小児のたばこの誤食では、従来紙巻きたばこ1本が致死量とされたが、8割が無症状で死亡例がないため胃洗浄を行わない例も増え、無症状から軽症では無処置で2時間観察する方法もある。日本中毒情報センターでも無症状では無処置と経過観察を推奨している。小児科学会は、2cm以下や症状がなければ4時間の経過観察を推奨しているが、症状があれば胃洗浄を推奨。ロッキーマウンテン中毒センターは、2本までは口のすすぎ、4本までは活性炭の投与を追加、それ以上で胃洗浄とするが、それ以上というのは子供の誤食ではありえず観察を意味する。摂取した場合、飲み物は吸収を早めるため禁忌となる。過去100年間の子供の誤食ではおよそ1170例で死亡例がないが、成人の意図的な服用では、子供の誤食とは異なり重症化や、死亡例の報告がある。呼吸困難となれば、人工呼吸器も必要となる。

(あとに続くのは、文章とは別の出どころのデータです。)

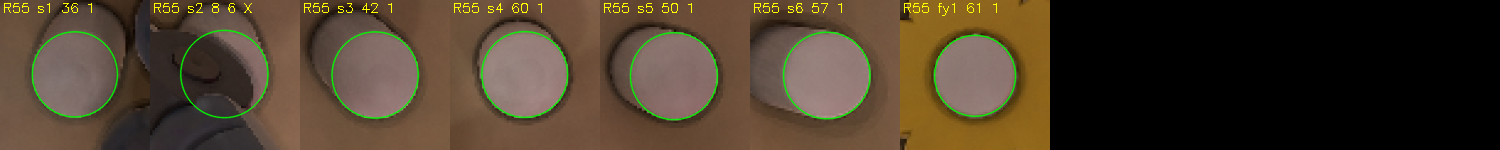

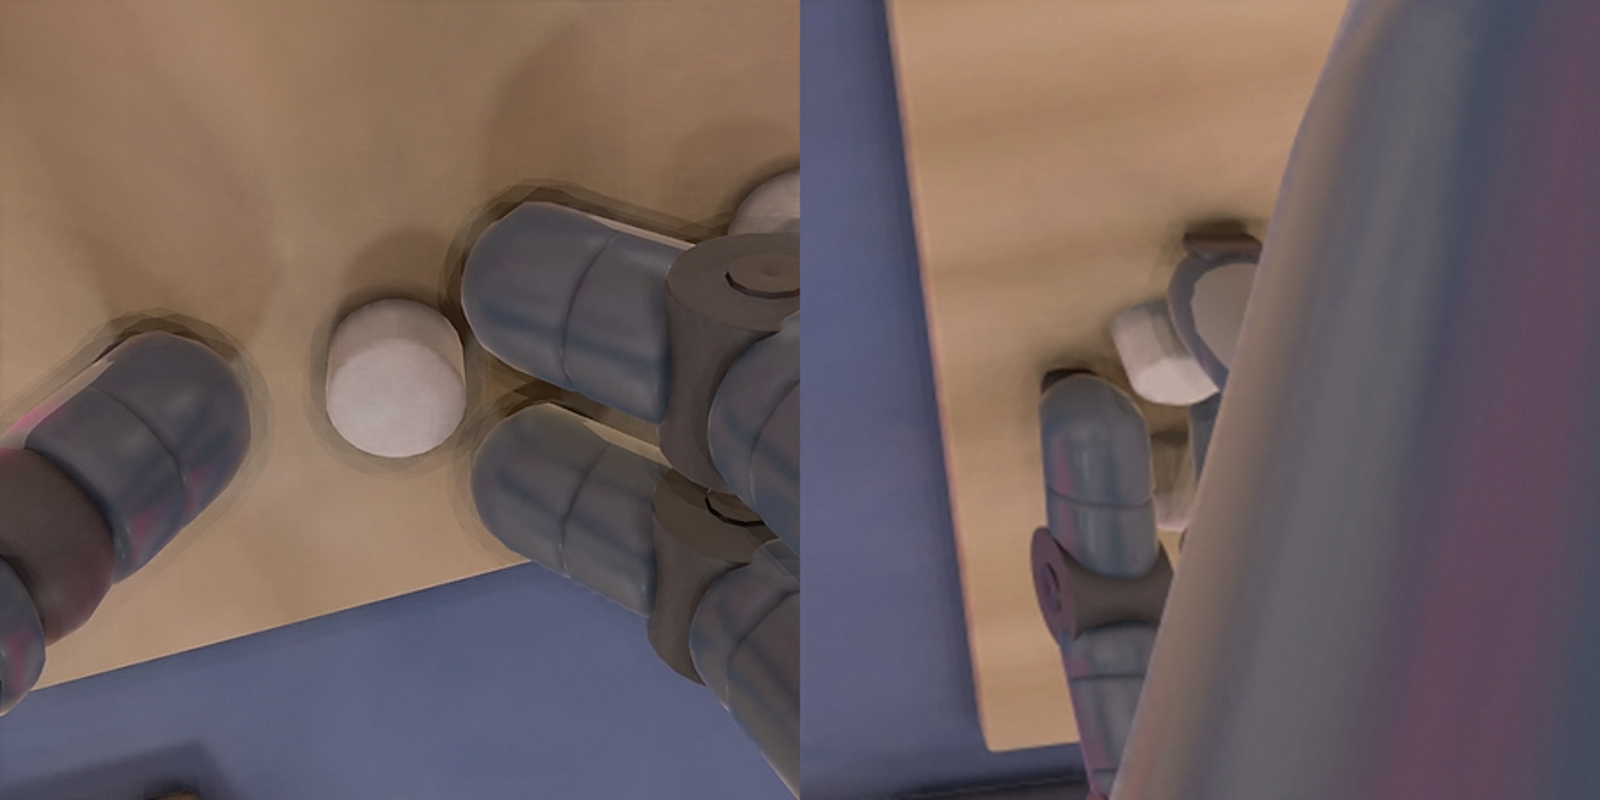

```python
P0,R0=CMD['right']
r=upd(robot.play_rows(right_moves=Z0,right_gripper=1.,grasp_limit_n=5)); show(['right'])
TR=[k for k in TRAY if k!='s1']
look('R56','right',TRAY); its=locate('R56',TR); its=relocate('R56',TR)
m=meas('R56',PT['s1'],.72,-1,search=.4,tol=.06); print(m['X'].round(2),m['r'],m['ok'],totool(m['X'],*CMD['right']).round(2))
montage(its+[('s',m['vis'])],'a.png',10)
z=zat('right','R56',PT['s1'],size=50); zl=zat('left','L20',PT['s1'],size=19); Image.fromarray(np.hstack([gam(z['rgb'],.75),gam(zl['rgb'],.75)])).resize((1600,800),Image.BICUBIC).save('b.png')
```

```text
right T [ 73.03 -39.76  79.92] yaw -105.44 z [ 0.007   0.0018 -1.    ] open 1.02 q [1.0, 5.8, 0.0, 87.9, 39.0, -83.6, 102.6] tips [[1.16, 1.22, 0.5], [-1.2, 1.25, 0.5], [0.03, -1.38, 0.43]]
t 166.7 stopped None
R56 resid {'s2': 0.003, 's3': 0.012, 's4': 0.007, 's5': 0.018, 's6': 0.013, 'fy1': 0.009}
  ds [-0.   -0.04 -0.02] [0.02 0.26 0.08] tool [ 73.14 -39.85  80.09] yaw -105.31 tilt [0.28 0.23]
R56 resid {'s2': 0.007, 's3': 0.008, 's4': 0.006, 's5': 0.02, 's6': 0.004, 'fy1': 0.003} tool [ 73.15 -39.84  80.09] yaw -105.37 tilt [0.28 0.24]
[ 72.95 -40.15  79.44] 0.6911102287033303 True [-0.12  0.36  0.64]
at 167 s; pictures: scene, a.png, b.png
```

禁煙補助のためのニコチン製剤では、ニコチンパッチを使用している際のたばこの喫煙は中毒症状が出現することがあり、心筋梗塞、不整脈などが発症したとの報告もある。急性症状が出現した場合には、パッチをはがし貼り付け部を水のみで洗う。ニコチンガムを誤飲した場合、体内の酸性の環境ではニコチンは吸収されにくいため比較的安全である。子供のガムの誤飲でも経過観察で済んだ例がある。
日本中毒情報センターに電話でのタバコ専用相談が設けられている[4]。
しかし、すでに水に溶けたニコチンは吸収が早く症状も重いとされ、作物としてのタバコ収穫作業従事者の間では経皮吸収による生葉たばこ病と呼ばれる急性中毒が発生することがある[5]。ニコチンの溶けだした溶液を飲み込んだ場合、胃洗浄を行う[4]。
研究
日本薬理学会学会誌においてビタミンB1によるニコチン拮抗作用が報告されている[6][7][8][9][10][11][12]。人体を対象とした実験では、多量投与によって喫煙時の一般症状(顔面蒼白、悪心、嘔吐、振戦、呼吸促迫、心悸亢進等)が著しく軽減したという報告がある[13]。